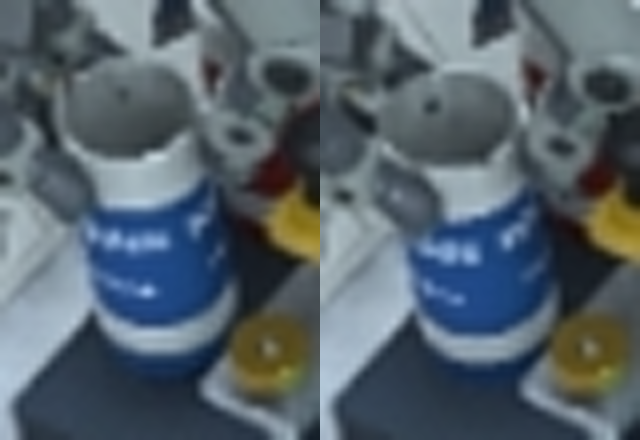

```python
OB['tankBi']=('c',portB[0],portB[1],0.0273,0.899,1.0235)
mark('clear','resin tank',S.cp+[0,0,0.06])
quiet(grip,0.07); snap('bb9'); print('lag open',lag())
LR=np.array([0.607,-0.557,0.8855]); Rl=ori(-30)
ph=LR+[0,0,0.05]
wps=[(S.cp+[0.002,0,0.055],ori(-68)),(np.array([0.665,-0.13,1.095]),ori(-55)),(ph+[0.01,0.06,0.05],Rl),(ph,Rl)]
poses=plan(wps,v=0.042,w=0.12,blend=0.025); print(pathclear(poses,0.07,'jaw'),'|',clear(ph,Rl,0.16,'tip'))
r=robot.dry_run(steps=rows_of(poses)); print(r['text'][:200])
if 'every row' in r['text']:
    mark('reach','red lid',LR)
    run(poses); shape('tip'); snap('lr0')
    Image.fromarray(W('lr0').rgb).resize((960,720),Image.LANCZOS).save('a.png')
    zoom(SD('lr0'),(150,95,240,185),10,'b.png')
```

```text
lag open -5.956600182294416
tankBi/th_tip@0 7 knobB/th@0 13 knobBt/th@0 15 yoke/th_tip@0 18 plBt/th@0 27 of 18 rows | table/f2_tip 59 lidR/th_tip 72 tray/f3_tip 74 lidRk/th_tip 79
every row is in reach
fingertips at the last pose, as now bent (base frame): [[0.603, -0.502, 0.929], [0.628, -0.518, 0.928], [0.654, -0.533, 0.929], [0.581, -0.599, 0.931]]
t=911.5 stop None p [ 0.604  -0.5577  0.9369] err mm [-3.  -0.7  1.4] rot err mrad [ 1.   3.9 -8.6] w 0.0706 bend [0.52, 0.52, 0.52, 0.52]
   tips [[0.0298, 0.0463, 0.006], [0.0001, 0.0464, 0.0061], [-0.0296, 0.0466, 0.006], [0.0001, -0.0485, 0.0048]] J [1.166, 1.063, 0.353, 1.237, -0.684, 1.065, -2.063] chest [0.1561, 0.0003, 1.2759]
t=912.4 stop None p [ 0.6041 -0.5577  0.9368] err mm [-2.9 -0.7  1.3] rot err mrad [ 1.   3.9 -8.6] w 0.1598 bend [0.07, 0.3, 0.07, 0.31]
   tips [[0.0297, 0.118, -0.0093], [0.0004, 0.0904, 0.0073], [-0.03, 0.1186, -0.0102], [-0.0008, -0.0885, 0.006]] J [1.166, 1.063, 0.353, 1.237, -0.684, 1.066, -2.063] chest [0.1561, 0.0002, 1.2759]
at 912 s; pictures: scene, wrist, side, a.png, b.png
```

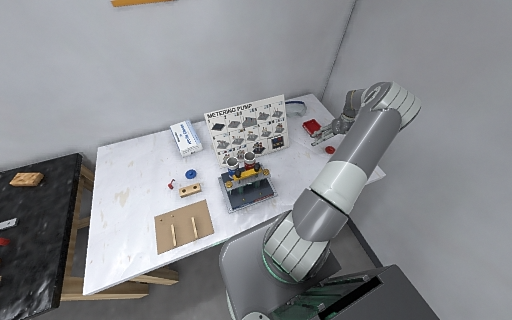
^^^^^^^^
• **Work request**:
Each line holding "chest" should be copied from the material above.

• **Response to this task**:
   tips [[0.0298, 0.0463, 0.006], [0.0001, 0.0464, 0.0061], [-0.0296, 0.0466, 0.006], [0.0001, -0.0485, 0.0048]] J [1.166, 1.063, 0.353, 1.237, -0.684, 1.065, -2.063] chest [0.1561, 0.0003, 1.2759]
   tips [[0.0297, 0.118, -0.0093], [0.0004, 0.0904, 0.0073], [-0.03, 0.1186, -0.0102], [-0.0008, -0.0885, 0.006]] J [1.166, 1.063, 0.353, 1.237, -0.684, 1.066, -2.063] chest [0.1561, 0.0002, 1.2759]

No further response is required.